順番が回ってきた時、飯田は内心で期待していた。自分も吹き飛ばされるのだろうと。
ところが。
気功師が掌を向けて何度か試みた末、突如として後方に吹き飛ばされたのは、施術する側のその人だった。
一瞬、空気が凍った。
気功師は無理に笑顔を作り、「いやー、たまにこういうのありますからね」と言ったが、顔は明らかに動揺していた。
帰り際、飯田にぽつりと言った。
「……あなたの気は、普通じゃないです」
その言葉に、飯田は思わず詰め寄った。
「普通じゃないって、どういう意味ですか?」
答えを求めたが、気功師はまるで逃げるように距離を取った。友人もそれきり、飯田に連絡を取らなくなった。
***
「俺ね、もう人に会うのが怖いんだよ」
飯田はそう言って、酒をぐいとあおった。
中学の同窓会に出た時も、知っているはずの人がいなかったり、見知らぬ人から「小学校から仲良かったじゃん」と話しかけられたりした。記憶の齟齬はもはや偶然ではなく、構造の破綻のように感じられたという。

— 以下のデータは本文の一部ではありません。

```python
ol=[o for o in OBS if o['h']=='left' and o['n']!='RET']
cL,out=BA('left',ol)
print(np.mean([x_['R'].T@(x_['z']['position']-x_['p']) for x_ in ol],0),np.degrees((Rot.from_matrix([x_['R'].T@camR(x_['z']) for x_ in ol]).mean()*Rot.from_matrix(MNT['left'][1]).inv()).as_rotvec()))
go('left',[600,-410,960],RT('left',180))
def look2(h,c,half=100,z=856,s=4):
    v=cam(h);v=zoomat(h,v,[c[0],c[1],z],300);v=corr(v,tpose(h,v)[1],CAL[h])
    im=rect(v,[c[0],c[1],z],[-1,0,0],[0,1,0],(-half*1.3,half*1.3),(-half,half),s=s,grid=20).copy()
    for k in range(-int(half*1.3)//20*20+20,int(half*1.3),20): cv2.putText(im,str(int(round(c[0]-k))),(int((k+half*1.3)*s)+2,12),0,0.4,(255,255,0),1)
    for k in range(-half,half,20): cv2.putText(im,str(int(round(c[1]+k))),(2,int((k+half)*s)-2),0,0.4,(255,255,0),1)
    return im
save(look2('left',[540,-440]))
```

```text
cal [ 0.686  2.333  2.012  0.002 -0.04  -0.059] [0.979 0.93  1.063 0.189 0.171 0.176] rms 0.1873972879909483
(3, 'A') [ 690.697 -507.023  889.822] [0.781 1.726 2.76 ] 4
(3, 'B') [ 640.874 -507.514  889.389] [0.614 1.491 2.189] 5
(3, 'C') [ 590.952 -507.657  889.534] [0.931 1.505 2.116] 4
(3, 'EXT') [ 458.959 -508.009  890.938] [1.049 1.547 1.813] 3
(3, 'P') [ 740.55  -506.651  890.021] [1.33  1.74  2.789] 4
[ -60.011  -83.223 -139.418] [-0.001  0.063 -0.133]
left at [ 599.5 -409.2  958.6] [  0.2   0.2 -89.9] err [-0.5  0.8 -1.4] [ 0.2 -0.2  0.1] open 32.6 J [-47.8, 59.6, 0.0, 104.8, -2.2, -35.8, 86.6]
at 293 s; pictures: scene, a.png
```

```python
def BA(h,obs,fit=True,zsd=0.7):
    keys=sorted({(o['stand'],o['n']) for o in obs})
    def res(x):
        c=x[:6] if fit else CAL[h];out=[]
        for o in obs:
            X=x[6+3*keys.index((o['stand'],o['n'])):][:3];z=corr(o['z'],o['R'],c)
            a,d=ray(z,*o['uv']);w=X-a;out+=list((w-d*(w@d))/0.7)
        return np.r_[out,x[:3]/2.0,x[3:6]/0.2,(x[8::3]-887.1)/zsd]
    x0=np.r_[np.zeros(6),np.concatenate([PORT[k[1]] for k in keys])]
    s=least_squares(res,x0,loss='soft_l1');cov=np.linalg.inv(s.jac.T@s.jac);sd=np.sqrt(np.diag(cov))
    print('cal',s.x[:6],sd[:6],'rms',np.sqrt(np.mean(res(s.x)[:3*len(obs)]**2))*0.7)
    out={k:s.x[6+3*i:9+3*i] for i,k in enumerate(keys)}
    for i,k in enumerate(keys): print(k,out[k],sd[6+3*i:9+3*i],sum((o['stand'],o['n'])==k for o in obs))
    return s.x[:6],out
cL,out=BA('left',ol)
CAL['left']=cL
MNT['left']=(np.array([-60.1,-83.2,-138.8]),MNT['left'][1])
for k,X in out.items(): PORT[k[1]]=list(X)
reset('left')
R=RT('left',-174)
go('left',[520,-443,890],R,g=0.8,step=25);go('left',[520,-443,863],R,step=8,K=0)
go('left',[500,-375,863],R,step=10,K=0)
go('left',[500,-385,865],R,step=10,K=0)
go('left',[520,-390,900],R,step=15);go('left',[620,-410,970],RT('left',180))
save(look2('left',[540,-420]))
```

「この世界が本当に俺がいた世界なのか、最近、わからなくなる」
冗談ではない。笑い話にもならない。もし異世界や時空のズレが本当にあるのなら、自分はもう戻れないし、戻ったところで再び他人になるだけだ。
「……もしかしたら、あの日、商店街ですれ違った“何か”に、すり替えられたのかもな」
そう言った時の彼の声は、とても静かで、笑っているようにも聞こえた。
けれど、その目だけが、まるでこの世のものではない何かを見ているような、遠い色をしていた。